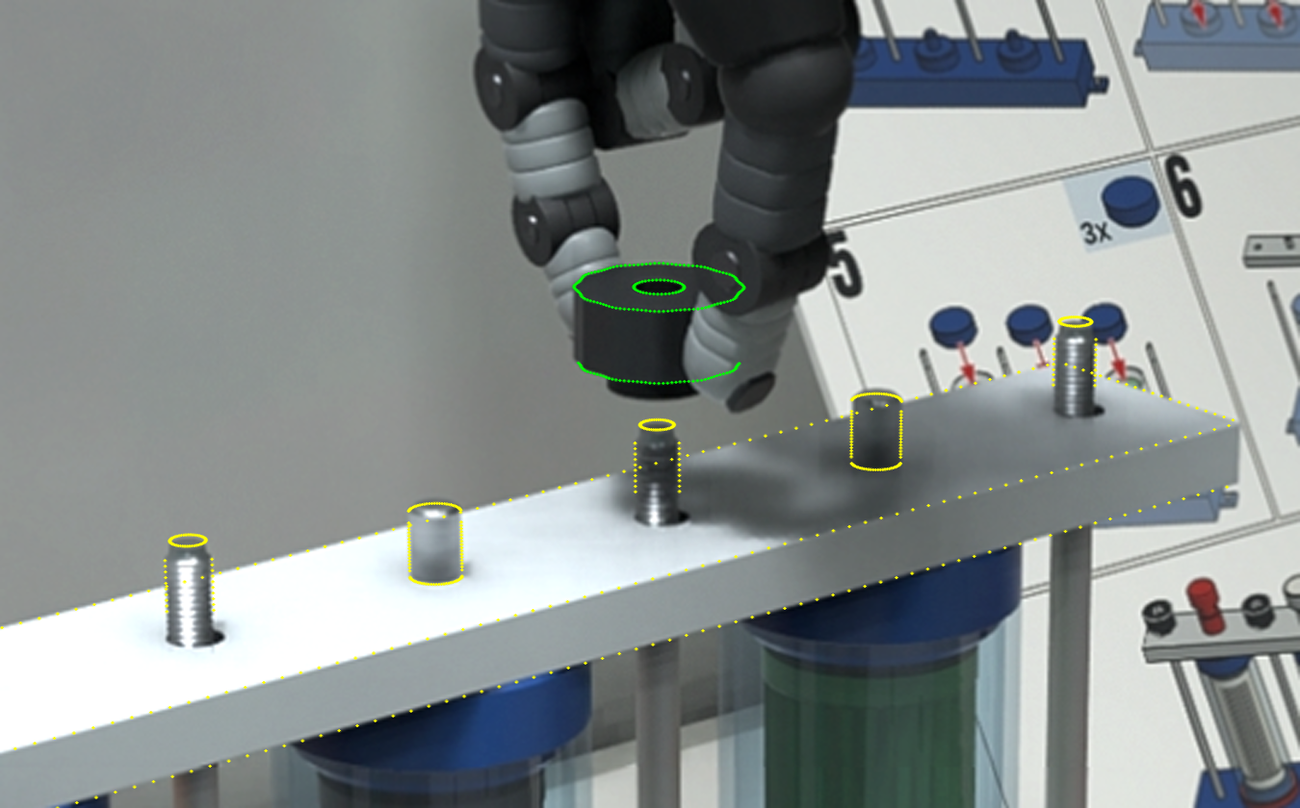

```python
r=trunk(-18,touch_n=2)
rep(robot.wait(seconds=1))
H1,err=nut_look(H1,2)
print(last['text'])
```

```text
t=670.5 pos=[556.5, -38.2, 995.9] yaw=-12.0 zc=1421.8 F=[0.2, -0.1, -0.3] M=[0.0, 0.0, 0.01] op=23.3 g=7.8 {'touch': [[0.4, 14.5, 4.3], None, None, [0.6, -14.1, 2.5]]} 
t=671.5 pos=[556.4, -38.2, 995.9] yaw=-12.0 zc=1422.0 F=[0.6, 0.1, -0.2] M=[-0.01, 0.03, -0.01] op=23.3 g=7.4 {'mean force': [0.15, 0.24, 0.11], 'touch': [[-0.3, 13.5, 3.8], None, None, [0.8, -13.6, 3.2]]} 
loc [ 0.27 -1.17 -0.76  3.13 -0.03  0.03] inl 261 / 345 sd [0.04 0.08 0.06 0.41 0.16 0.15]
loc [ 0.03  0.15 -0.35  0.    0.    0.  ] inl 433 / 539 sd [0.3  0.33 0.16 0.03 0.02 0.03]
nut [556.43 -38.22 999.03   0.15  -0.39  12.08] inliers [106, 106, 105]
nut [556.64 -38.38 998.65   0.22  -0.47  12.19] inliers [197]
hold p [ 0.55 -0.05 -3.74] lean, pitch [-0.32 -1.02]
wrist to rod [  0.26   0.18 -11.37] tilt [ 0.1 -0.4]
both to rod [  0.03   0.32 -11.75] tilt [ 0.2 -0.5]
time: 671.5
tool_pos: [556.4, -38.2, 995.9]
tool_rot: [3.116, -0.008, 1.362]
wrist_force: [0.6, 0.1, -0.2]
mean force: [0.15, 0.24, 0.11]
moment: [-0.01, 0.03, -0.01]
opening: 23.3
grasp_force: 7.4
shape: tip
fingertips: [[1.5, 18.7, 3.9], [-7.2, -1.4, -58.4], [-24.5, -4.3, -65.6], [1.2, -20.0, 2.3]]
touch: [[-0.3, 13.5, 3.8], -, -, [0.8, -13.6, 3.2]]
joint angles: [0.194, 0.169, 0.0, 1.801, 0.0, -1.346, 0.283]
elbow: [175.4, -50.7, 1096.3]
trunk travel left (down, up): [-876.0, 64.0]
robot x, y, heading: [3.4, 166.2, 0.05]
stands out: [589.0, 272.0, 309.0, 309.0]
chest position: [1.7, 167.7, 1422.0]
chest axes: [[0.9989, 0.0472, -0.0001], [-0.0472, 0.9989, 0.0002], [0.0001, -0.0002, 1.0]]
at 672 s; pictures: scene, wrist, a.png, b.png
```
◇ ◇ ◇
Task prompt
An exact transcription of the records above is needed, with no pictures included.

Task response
```python
r=trunk(-18,touch_n=2)
rep(robot.wait(seconds=1))
H1,err=nut_look(H1,2)
print(last['text'])
```

```text
t=670.5 pos=[556.5, -38.2, 995.9] yaw=-12.0 zc=1421.8 F=[0.2, -0.1, -0.3] M=[0.0, 0.0, 0.01] op=23.3 g=7.8 {'touch': [[0.4, 14.5, 4.3], None, None, [0.6, -14.1, 2.5]]} 
t=671.5 pos=[556.4, -38.2, 995.9] yaw=-12.0 zc=1422.0 F=[0.6, 0.1, -0.2] M=[-0.01, 0.03, -0.01] op=23.3 g=7.4 {'mean force': [0.15, 0.24, 0.11], 'touch': [[-0.3, 13.5, 3.8], None, None, [0.8, -13.6, 3.2]]} 
loc [ 0.27 -1.17 -0.76  3.13 -0.03  0.03] inl 261 / 345 sd [0.04 0.08 0.06 0.41 0.16 0.15]
loc [ 0.03  0.15 -0.35  0.    0.    0.  ] inl 433 / 539 sd [0.3  0.33 0.16 0.03 0.02 0.03]
nut [556.43 -38.22 999.03   0.15  -0.39  12.08] inliers [106, 106, 105]
nut [556.64 -38.38 998.65   0.22  -0.47  12.19] inliers [197]
hold p [ 0.55 -0.05 -3.74] lean, pitch [-0.32 -1.02]
wrist to rod [  0.26   0.18 -11.37] tilt [ 0.1 -0.4]
both to rod [  0.03   0.32 -11.75] tilt [ 0.2 -0.5]
time: 671.5
tool_pos: [556.4, -38.2, 995.9]
tool_rot: [3.116, -0.008, 1.362]
wrist_force: [0.6, 0.1, -0.2]
mean force: [0.15, 0.24, 0.11]
moment: [-0.01, 0.03, -0.01]
opening: 23.3
grasp_force: 7.4
shape: tip
fingertips: [[1.5, 18.7, 3.9], [-7.2, -1.4, -58.4], [-24.5, -4.3, -65.6], [1.2, -20.0, 2.3]]
touch: [[-0.3, 13.5, 3.8], -, -, [0.8, -13.6, 3.2]]
joint angles: [0.194, 0.169, 0.0, 1.801, 0.0, -1.346, 0.283]
elbow: [175.4, -50.7, 1096.3]
trunk travel left (down, up): [-876.0, 64.0]
robot x, y, heading: [3.4, 166.2, 0.05]
stands out: [589.0, 272.0, 309.0, 309.0]
chest position: [1.7, 167.7, 1422.0]
chest axes: [[0.9989, 0.0472, -0.0001], [-0.0472, 0.9989, 0.0002], [0.0001, -0.0002, 1.0]]
at 672 s; pictures: scene, wrist, a.png, b.png
```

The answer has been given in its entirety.